Fixing a poorly built piece of infrastructure isn’t too bad if you have the time and labor and no one’s waiting for it to work again! Sometimes, though, you’re sitting there muttering about how much easier and faster it would have been to build it properly to begin with, and how you literally can’t do that now without tearing down the whole thing—instead painstakingly extracting embedded wires, laboriously replacing the damaged drywall, dismantling all the shoddy work so you can rebuild to current standards. Some people enjoy this kind of thing! I don’t mind it. It used to be my whole M.O.
But it’s definitely more time-consuming and time is the one thing I cannot afford any more. If changing a major item in the plot affects every scene that happens before and after it, it’s better if that change happens at the low-stakes, quick-to-fix outline stage, so when I’m ready to draft I can do so knowing that I won’t have to constantly interrupt myself to go back and build part of the structure.
- “Sounds good, but last big thing is that, uh, everything is so much and so relentlessly on fire that the country’s morale is in the toilet, people are too tired to even protest, and I think entire provinces are physically falling apart at the seams.”
Nothing I can say about self-care will be anything new to anyone reading this—including the idea that most self-care suggestions are for people who have a lot more free time than I do. We already know different maintenance teams are needed for damage in different regions. I need a two-hour bubble bath like I need a hole in the head—but making popcorn and spending a few dollars to rent a movie is a good way to patch the holes in my soul. Choose what works for you and ignore the generic self-care lists out there!
Other authors have written at length about this problem and going to them for support and encouragement worked for me when nothing else would have. Never Say You Can’t Survive, by Charlie Jane Anders was a favorite recent read, and I cannot recommend it enough both as food for the writerly soul and also crammed with practical ways to write through either personal or global disaster. On the other hand, The Organised Writer by Antony Johnston gave me the priceless gift of a non-prescriptive framework that helped implement all my existing half-baked plans to organize my writing, my process, and my time—it’s full of good ideas that can be picked out and used on their own.
Distraction doesn’t put the fires out. But it is good for the ability to work and for morale; people who feel hopeful about surviving long enough to get one more treat are in better shape than people who can’t even hope for that.
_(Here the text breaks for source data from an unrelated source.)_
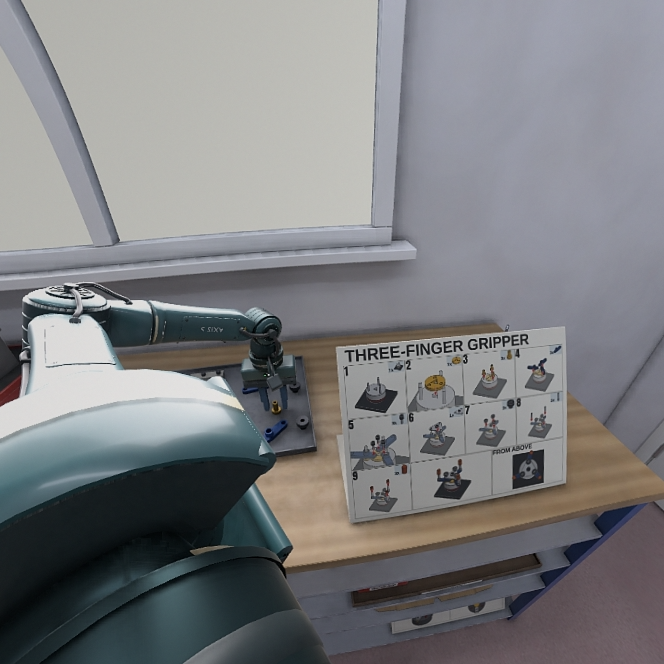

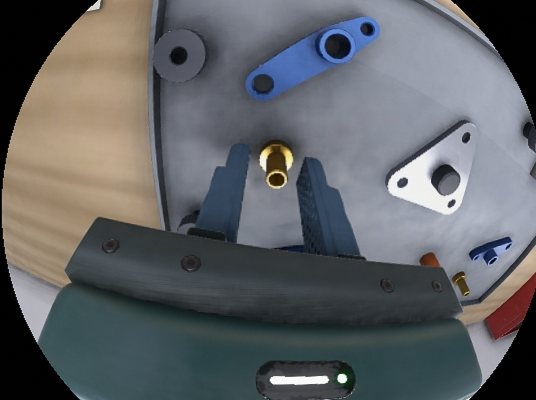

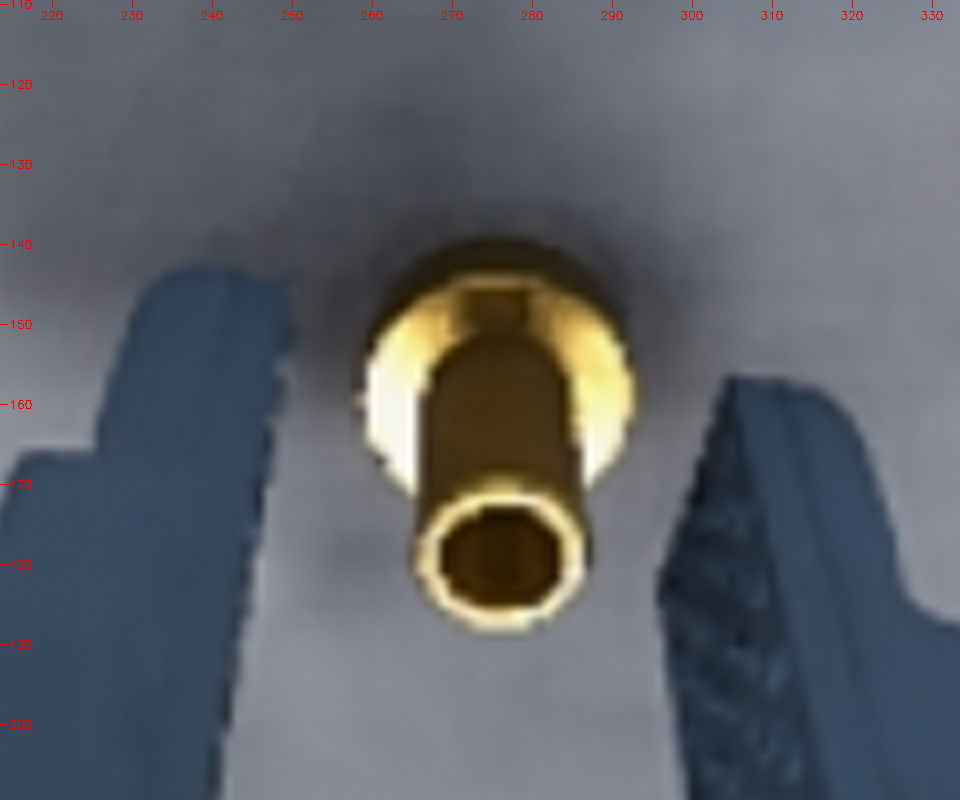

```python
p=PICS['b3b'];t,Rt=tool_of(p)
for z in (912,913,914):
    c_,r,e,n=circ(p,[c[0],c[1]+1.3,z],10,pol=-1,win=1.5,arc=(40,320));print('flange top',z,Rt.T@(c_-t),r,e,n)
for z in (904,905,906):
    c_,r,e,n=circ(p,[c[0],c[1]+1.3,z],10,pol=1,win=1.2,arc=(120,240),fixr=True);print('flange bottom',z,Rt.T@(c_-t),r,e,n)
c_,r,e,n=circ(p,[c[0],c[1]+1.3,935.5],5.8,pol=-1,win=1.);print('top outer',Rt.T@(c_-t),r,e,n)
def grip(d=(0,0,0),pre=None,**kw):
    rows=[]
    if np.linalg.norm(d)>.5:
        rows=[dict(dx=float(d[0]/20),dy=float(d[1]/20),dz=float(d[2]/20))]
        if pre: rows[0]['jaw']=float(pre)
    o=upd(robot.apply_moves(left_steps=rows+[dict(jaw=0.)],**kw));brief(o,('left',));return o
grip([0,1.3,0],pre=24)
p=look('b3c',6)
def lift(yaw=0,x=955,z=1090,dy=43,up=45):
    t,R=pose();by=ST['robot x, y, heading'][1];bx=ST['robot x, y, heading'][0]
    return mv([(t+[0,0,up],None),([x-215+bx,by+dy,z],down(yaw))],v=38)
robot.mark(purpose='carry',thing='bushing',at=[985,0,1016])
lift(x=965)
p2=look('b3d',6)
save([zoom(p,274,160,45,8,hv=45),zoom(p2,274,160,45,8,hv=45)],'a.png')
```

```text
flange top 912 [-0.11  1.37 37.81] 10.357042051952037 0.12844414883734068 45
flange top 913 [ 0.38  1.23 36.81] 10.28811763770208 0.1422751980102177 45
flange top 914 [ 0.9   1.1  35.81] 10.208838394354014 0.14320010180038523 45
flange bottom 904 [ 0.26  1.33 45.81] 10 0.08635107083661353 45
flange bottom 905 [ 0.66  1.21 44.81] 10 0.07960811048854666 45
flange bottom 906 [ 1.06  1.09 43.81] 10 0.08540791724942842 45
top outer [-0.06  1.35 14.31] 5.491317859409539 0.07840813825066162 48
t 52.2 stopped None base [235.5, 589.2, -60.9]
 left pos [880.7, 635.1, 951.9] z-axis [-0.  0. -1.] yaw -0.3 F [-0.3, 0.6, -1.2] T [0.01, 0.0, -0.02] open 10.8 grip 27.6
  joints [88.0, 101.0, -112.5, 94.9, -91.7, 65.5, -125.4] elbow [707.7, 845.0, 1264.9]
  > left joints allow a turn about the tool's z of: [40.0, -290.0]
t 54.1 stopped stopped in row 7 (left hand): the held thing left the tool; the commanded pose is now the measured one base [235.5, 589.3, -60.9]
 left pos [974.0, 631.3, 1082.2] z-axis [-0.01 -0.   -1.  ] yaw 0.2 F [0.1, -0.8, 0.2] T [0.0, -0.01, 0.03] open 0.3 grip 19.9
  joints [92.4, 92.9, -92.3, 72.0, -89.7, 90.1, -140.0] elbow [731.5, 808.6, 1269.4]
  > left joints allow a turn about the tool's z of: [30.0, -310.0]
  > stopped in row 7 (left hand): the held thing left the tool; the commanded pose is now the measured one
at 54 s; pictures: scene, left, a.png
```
Hope is the one thing. Then there’s all the other emotions…anger, frustration, and righteous lust for vengeance can be treated like radioactive waste and decanted into barrels to be stored in salt mines, absolutely. But they can also be reprocessed into fuel—ask any writer. For me, journaling is the first step of doing something with all that sloshing toxicity. The feelings aren’t gone, they’re just easier to manage when I put them on the page.
It’s the same with venting on social media. It’s good to let off steam, of course, but steam is what runs power plants. Your anger may be generating it, but you get to decide where the steam goes after it’s made. Maybe that can be into stories. Maybe that can be into action.
Everything’s on fire? Not ideal, but let’s burn it under something and put it to work.